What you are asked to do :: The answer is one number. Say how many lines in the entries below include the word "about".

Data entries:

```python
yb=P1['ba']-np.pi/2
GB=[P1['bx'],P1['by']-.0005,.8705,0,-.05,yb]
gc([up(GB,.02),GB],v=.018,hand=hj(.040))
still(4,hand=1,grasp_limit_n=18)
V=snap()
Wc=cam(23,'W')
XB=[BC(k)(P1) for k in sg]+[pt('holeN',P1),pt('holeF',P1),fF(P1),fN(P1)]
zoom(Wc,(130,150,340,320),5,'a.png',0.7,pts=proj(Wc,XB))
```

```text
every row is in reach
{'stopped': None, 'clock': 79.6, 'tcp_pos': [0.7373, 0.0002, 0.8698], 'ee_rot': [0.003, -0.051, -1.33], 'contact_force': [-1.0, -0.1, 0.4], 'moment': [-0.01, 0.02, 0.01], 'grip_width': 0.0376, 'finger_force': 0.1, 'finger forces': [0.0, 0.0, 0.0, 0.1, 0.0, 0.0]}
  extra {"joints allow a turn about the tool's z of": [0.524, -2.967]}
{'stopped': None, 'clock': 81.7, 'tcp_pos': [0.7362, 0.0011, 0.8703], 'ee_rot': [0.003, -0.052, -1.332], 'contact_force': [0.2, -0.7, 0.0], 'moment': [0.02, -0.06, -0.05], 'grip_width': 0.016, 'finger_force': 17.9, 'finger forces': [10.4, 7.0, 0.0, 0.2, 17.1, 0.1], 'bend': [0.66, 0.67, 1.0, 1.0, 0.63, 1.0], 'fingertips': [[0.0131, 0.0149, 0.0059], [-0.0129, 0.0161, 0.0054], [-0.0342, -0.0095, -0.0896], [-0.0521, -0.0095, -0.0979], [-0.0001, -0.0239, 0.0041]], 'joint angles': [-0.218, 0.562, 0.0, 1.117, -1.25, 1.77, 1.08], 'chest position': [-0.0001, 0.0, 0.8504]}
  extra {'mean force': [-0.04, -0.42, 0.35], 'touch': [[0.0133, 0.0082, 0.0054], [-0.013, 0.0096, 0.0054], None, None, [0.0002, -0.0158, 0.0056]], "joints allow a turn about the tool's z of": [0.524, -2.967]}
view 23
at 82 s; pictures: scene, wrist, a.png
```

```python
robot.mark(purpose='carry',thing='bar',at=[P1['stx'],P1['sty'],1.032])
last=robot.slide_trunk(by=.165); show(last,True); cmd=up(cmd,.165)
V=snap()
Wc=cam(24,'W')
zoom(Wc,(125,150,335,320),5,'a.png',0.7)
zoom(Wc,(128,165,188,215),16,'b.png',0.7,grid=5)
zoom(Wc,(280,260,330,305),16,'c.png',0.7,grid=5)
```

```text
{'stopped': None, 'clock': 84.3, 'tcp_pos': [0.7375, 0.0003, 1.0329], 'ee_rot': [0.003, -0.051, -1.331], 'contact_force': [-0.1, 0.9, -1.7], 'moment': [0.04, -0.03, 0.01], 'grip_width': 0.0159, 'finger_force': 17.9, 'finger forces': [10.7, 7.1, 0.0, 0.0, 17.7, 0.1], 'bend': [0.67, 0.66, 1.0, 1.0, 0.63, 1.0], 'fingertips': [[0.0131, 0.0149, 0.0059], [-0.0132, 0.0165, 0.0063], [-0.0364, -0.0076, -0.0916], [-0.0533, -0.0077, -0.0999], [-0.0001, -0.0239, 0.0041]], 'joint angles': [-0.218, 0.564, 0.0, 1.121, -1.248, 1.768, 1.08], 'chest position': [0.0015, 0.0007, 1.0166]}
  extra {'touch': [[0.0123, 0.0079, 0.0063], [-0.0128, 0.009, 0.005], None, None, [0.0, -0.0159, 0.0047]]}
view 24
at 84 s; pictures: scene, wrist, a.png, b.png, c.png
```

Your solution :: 2